BEGINNING OF BUFFALO's HARBOR
The war which had swept over the Niagara frontier, had impoverished the inhabitants of the little place that has since grown into the City of the Lakes. Their property had been destroyed—they were embarrassed by debts contracted in rebuilding their houses which had been burned by the enemy; they were without capital to prosecute to advantage mechanical or mercantile employments; without a harbor, or any means of participating in the lake trade, and were suffering, with the country at large, all the evils of a de-ranged currency. In the midst of these accumulated embarrassments, the construction of the Erie Canal was begun, and promised help. However distant might be the time of its completion, Buffalo was to be its terminating point, and when the canal was completed, our village would become a city. But no craft larger than a canoe could enter Buffalo Creek. All forwarding business was done at Black Rock, and the three or four small vessels that were owned in Buffalo, received and discharged their cargoes at that place. Sailing vessels at the time, unless of very light draft, had to lie a half a mile or more off port, or drop down below the Black Rock Rapids to find anchorage.

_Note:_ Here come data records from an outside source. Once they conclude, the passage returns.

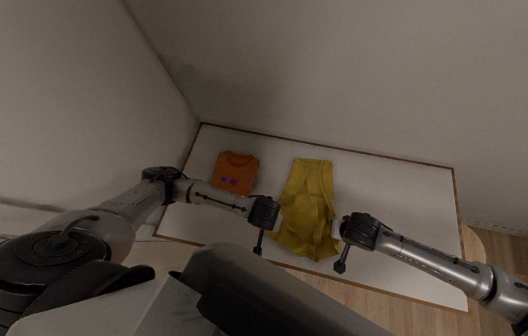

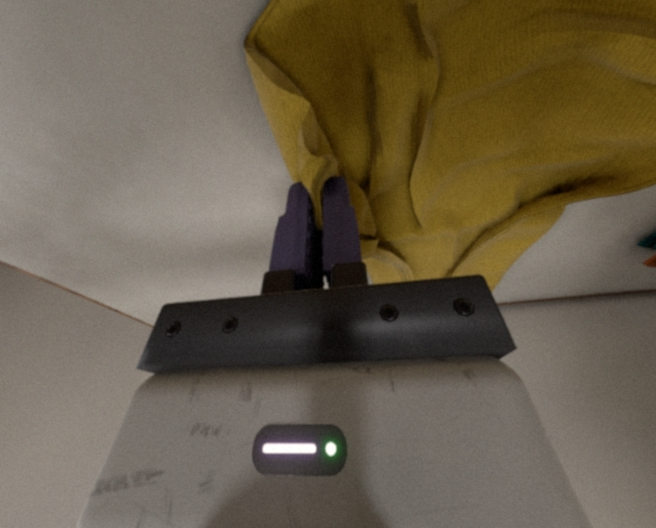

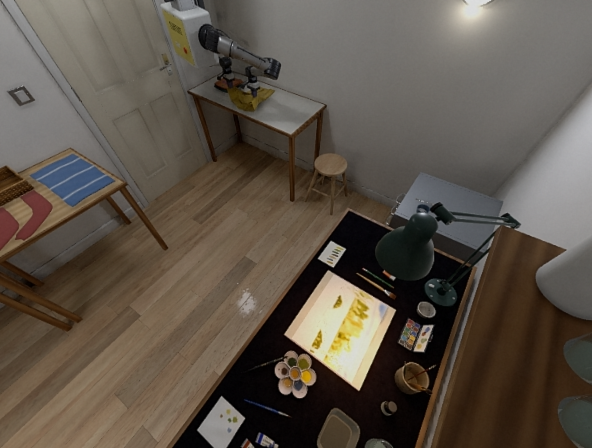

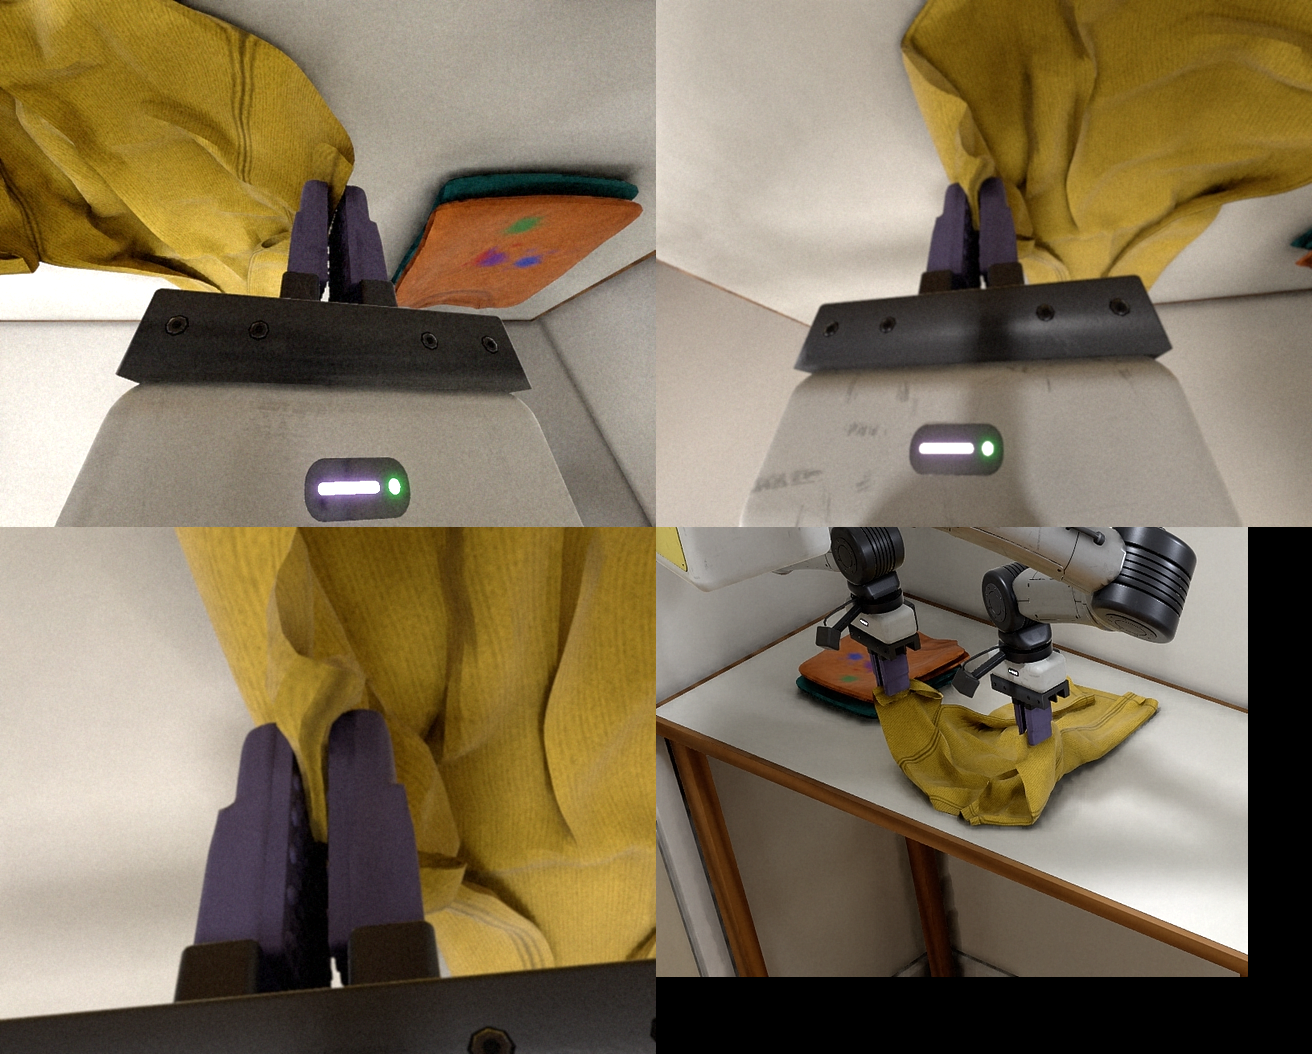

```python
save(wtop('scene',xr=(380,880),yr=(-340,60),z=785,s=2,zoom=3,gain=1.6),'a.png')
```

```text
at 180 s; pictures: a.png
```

The Earliest Picture of Buffalo Known - View of Fort Erie From Buffalo Creek - 1811, Drawn by E. Walsh 49th British Regiment |
A harbor was then indispensably necessary at the terminus of the canal and unless one could be constructed at Buffalo before the western section of the canal was located, it might terminate at Black Rock. This was the more to be apprehended, as an opinion prevailed, that harbors could not be made on the lakes, at the mouths of the rivers. But a harbor we were resolved to have.
The great project upon which the Village of Buffalo was staking its future had lain dormant for years. The delay was costly. With each passing day the initial upsurge of enthusiasm for the project had receded a little more. Times were hard. Buffalo was impoverished. The grim hand of economic misfortune laid itself with cold finality upon the zeal for civic improvement. One by one, seven of the nine men who had signed a petition for a $12,000 loan from the State to build the harbor, withdrew their support. All that had been done in Buffalo in the seven years since the British had put the village to the torch had accomplished little more than sheer survival. The rebuilding had been carried on steadily, but it was a grueling process and required much sacrifice. The British had been thorough. When they departed, there remained standing in the black and smoldering ruins only two stone buildings, a blacksmith shop, the jail and a frame dwelling owned by Mrs. St. John.
Black Rock in 1825 |
It was little wonder, then, despite the first great wave of enthusiasm, that seven of the nine men had withdrawn as sponsors for the $12,000 loan. The money was intended to finance the building of a harbor in Buffalo. If the harbor could he built, there was a strong possibility De Witt Clinton and the Erie Canal commissioners could be persuaded to make Buffalo the Western terminus of the canal. Otherwise, The Village of Black Rock, three miles distant, aggressive, more prosperous, with more natural advantages than Buffalo, was destined to secure the great prize. If it did, Buffalo would never be more than a frontier village, a tiny settlement which the mainstream of history had bypassed!
Judge Samuel Wilkeson |
With nine men behind the loan it seemed a simple matter to raise the $24,000 security. But with seven withdrawn, the whole project was a lost dream. Still, a few did not give up. Charles Townsend remained stead-fast and so did Oliver Forward. But their resources were too slim to make up the $24,000 mortgage. A third party was needed. Someone with the same bold vision, the same spirit or daring, the same tenacity of purpose. There was only one man in the village to whom they could turn. Sam Wilkeson. Wilkeson had not been among the original nine sponsors for the loan but he understood the need for harbor development. He agreed to help back the loan. With each of the three men pledging $8,000 in personal property as security, the loan was secured.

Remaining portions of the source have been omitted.